After weeks of sideways movement, the market may finally be signaling whether or not a bottom is forming.
When markets consolidate over extended periods, leverage often occurs in key price zones. With Bitcoin [BTC] While the price has hovered around $75,000 for more than four weeks, liquidity clusters continued to form as traders positioned themselves for their next big move.
Data from Alpharactal reinforces this design. As the chart below shows, Bitcoin is now moving into a liquidation compression zone. The aggregate liquidation levels heatmap shows liquidation pressures of almost $14.3 billion around current prices, with longs and shorts remaining near balance.

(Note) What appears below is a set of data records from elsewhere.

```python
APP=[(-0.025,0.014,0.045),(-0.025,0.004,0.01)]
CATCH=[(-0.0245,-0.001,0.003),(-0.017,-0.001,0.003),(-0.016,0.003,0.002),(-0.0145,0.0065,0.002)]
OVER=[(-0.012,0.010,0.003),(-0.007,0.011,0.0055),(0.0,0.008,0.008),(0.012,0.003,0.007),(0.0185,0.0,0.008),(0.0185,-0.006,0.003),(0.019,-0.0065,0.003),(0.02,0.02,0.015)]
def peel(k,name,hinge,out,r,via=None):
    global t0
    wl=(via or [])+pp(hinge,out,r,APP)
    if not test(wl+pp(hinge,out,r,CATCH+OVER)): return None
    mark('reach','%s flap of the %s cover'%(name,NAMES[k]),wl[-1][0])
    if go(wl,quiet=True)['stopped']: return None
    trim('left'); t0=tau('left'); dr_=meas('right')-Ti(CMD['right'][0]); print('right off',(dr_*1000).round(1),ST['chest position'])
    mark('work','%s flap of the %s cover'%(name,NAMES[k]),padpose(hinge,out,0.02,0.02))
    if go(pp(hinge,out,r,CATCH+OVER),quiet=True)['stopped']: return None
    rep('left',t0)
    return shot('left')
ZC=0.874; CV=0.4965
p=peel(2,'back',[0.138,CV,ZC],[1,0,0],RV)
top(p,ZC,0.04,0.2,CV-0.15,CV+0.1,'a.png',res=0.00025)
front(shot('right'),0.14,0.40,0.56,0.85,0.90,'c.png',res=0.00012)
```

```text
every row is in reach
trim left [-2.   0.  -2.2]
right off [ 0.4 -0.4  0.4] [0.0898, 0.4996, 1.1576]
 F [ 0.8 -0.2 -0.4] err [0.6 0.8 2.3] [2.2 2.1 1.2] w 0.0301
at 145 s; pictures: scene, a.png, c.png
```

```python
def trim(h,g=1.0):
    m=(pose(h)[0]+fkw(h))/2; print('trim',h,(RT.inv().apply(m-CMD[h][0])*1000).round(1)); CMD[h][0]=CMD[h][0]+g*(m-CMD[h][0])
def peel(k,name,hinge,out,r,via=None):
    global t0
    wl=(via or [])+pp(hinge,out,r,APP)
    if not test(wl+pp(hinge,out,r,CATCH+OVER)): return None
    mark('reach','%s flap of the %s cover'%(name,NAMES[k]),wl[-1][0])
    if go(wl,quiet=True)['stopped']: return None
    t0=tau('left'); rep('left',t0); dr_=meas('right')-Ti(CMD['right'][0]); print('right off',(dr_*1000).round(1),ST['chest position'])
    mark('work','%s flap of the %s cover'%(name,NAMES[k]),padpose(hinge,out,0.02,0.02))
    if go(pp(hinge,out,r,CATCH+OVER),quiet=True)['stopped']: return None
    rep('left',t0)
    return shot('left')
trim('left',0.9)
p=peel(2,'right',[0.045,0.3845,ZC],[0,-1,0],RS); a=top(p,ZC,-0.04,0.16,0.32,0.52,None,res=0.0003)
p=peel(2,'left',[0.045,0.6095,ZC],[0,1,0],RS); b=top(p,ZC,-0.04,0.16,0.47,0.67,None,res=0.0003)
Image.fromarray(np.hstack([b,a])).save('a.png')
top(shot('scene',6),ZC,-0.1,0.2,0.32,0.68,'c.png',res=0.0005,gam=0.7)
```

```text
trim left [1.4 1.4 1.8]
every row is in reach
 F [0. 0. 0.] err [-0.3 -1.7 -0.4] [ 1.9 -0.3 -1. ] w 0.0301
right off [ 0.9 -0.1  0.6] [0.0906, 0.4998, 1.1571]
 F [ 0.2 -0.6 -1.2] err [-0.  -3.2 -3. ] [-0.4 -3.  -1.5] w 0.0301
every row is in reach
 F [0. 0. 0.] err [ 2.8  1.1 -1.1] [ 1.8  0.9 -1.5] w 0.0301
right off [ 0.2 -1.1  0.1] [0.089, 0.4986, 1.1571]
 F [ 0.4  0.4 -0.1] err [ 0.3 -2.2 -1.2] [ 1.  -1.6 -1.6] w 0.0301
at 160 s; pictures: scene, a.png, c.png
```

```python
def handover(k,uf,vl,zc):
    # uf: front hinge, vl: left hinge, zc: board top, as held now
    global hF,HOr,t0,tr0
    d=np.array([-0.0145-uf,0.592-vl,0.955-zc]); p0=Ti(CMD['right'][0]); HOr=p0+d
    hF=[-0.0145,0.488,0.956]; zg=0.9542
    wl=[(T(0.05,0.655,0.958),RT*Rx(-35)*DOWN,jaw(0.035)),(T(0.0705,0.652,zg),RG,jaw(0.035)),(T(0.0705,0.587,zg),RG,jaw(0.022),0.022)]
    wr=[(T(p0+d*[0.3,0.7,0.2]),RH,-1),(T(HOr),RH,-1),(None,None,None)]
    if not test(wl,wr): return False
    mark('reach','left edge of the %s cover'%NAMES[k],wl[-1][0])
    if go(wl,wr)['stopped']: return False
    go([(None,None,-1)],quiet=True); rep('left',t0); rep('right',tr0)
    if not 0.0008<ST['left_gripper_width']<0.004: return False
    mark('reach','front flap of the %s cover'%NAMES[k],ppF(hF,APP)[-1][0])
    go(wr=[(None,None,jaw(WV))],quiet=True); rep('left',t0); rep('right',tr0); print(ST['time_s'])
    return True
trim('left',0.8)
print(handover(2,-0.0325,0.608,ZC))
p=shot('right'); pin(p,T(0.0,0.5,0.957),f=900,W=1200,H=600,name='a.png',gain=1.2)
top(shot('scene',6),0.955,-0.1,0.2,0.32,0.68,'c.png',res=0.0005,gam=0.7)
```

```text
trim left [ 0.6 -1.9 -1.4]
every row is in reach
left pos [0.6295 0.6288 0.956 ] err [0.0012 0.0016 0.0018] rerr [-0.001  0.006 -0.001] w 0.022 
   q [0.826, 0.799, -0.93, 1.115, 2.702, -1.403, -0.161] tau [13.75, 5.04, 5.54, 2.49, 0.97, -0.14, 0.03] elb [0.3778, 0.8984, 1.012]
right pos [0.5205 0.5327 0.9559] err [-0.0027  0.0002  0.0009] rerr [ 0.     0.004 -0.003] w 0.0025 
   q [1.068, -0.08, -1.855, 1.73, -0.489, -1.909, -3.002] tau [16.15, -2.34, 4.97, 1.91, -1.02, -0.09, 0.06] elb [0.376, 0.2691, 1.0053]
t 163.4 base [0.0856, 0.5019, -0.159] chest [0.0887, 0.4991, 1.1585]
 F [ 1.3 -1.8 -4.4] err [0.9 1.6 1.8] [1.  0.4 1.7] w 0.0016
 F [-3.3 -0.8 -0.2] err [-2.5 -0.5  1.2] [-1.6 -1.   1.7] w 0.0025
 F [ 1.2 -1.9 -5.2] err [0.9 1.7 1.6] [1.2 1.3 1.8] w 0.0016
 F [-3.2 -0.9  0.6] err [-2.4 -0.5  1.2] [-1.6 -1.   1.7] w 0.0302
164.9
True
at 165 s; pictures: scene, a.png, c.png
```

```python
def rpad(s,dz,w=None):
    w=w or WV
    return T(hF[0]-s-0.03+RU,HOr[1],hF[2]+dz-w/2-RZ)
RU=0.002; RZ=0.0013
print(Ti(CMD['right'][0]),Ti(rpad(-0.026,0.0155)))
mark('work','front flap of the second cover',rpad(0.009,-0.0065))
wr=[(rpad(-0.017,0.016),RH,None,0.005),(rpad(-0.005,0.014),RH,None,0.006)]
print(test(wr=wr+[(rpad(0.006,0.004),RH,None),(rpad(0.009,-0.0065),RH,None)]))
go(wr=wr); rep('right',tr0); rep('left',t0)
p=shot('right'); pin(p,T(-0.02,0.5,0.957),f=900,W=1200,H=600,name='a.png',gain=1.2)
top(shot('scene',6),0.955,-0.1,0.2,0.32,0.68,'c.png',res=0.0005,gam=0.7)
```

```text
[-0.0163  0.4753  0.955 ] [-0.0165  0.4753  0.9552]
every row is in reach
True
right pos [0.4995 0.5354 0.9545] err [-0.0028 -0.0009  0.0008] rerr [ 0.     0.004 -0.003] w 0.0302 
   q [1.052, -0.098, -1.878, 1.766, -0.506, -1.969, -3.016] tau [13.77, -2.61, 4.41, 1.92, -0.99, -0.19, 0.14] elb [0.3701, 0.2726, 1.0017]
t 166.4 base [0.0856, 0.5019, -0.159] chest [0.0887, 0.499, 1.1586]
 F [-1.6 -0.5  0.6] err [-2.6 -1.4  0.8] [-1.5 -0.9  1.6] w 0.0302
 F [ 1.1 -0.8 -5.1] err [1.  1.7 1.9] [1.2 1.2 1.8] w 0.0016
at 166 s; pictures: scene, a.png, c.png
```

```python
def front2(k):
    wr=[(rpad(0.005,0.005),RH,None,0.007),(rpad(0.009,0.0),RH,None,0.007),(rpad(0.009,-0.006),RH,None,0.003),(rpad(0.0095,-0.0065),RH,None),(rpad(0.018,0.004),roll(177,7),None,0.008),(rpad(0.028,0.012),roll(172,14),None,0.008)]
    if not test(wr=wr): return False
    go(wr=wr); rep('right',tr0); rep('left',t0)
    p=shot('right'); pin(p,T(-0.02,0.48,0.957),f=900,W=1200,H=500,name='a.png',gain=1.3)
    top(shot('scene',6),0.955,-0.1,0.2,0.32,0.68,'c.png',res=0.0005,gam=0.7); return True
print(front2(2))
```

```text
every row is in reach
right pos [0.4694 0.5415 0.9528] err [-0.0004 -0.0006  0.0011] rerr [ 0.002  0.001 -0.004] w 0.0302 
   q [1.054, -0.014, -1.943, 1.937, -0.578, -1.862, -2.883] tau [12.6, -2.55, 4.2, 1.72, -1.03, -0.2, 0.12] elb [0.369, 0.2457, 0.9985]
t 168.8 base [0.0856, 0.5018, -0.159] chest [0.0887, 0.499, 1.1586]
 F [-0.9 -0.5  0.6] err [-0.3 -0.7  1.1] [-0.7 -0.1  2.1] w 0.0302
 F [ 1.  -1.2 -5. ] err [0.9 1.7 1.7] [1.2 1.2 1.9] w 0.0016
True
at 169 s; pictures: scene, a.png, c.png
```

Yet the positioning underneath tells a slightly different story.
Shorts sit above price and remain loosely distributed, while long liquidity is aggressively below Bitcoin in tighter margins. The chart shows over $14 billion of long liquidity concentrated around the $72k-$74k zone, while short liquidity spreads across $78k-$88k.
At Bitcoin’s current price, a drop of just 6-7% could trigger one of the largest long liquidation cascades currently visible on aggregate exchanges. With so much liquidity at the bottom, it naturally becomes an important area to watch for the increase in volatility. In these types of situations, Bitcoin bulls typically intervene early and try to defend those clustered long zones.
Interestingly, this is often the moment when markets begin to form the first real confirmation of a local bottom.
Liquidity under Bitcoin meets weak demand
When short liquidity piles up, whales usually buy the dip, causing higher price appreciation.
And with around $14 billion in short clusters sitting between $78,000 and $88,000 in Bitcoin, a move towards those levels, and potentially past $90,000, would normally be the obvious target for bulls. But the current price action shows a more cautious market, with less aggressive spot demand compared to previous moves.
On the institutional side, US spot ETFs have seen net outflows almost every day since May 7, indicating continued selling pressure over the past two weeks. At the same time, CryptoQuant points to weaker demand in the spot market, with Bitcoin’s apparent demand (30-day sum) falling back to early January levels, indicating reduced purchasing power in the market.


According to AMBCrypto, this weak demand is the first “real” sign that a bottom may still not have been reached.
The logic is simple: without strong spot buying, bulls will not step in to absorb liquidity, even with a long position of almost $14 billion between $72,000 and $74,000, just 6-7% below the current price. If dip buyers remain absent, these long positions risk a sharp wave of liquidation.
That is why some Kalshi traders prices a move towards $54k in Bitcoin doesn’t seem completely off the table.